Chapter 15
Sarah, 16 years old
San Diego, California
One Year Later
Egghead: You ready for our big date?
I stopped brushing my hair and smiled at the message as I continued getting ready.
After my reintegration into the Academy, I passed the entrance exam to the analyst program even though I had to write a code with a pen and paper.
The rector hadn’t wanted a repeat of my first mission’s debacle, so a team of experts had overseen all my forays into cyberspace in a controlled environment.
But what was the saying again? Fool you once, shame on me, fool you twice, shame on you? Or was it the opposite?
I could have told them not to bother with the restriction. By the time I passed the exam, computers and I were long-lost friends. I knew everything about them and got around their paltry constraints like they weren’t there. But what would be the fun in that?

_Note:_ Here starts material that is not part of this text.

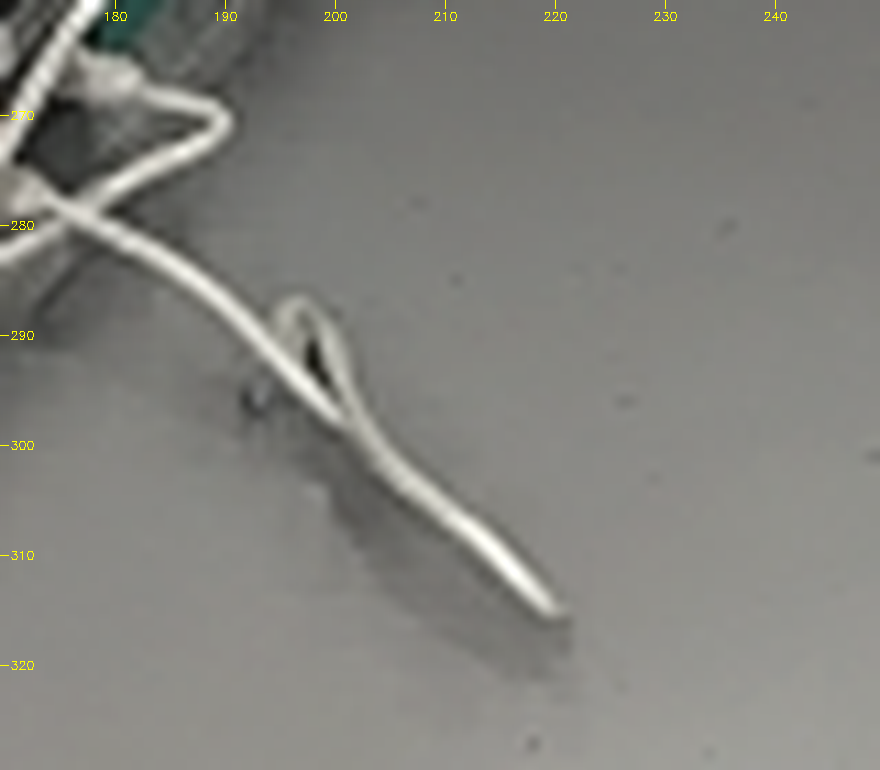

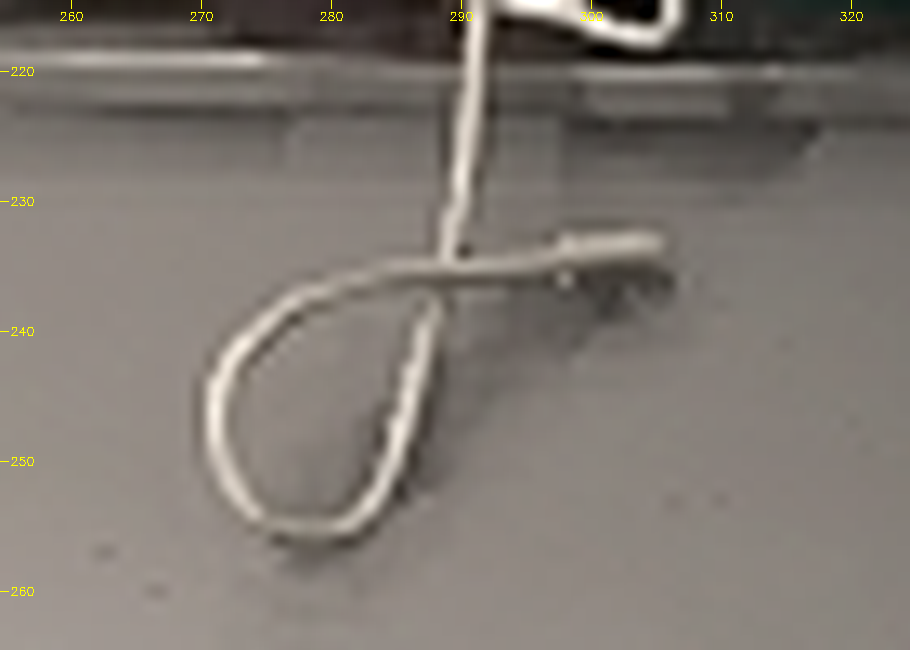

Not only did I finish the exam quicker than everyone, I blew all my fellow initiates out of the water, and corrected an error in one of the questions. This, of course, didn’t go over well with the person administering the test.
Let me think, what else do you need to know?
I’ve changed a lot in the past year. I was still quite short for a girl my age and would never win any beauty contest with my sense of style, but I finally grew some curves.
The downside of this was the attention it generated. Boys who’d never noticed me before, realized I was quite attractive under all my scowling and began to hang around.
Unfortunately, this also gained me the undivided attention of Jacob Hayes, now known as the Irish Butcher.
Do you remember how intense he was when he bullied me? Well, imagine if all that energy suddenly turned sexual. Imagine what would happen if he stalked you with the same intensity he put into persecuting you.
Would you feel like prey? Because I sure as hell did.
The man was creepy as hell because a) my old team leader was ten years older than me, and b) I was sixteen.
You would think it would keep him from watching me wherever I went, or worse, from cornering me. But no such luck.
Egghead: Hello? Earth to Jelly Fish?
Jelly Fish: It’s not a date.
Egghead: Of course not. It’s just you and me with enough food to feed an army in a romantic setting. Not a date at all.
Moose’s flirty response made me smile.
The goof and I started exchanging texts again almost immediately upon my return, and it felt really good.
Oh, the baby sulked and pouted at my “abandonment”, but he couldn’t hold on to his anger for more than five seconds, so we made up by the third text.
Jelly Fish: Sorry. Where are we going again for our FRIENDLY dinner?
Egghead: It’s a surprise.
Jelly Fish: Just remember, we can’t be seen together in a public place.
Egghead. I know. Don’t worry about it. I’m going to rock your socks off.
Jelly Fish: Seriously, I can’t wait.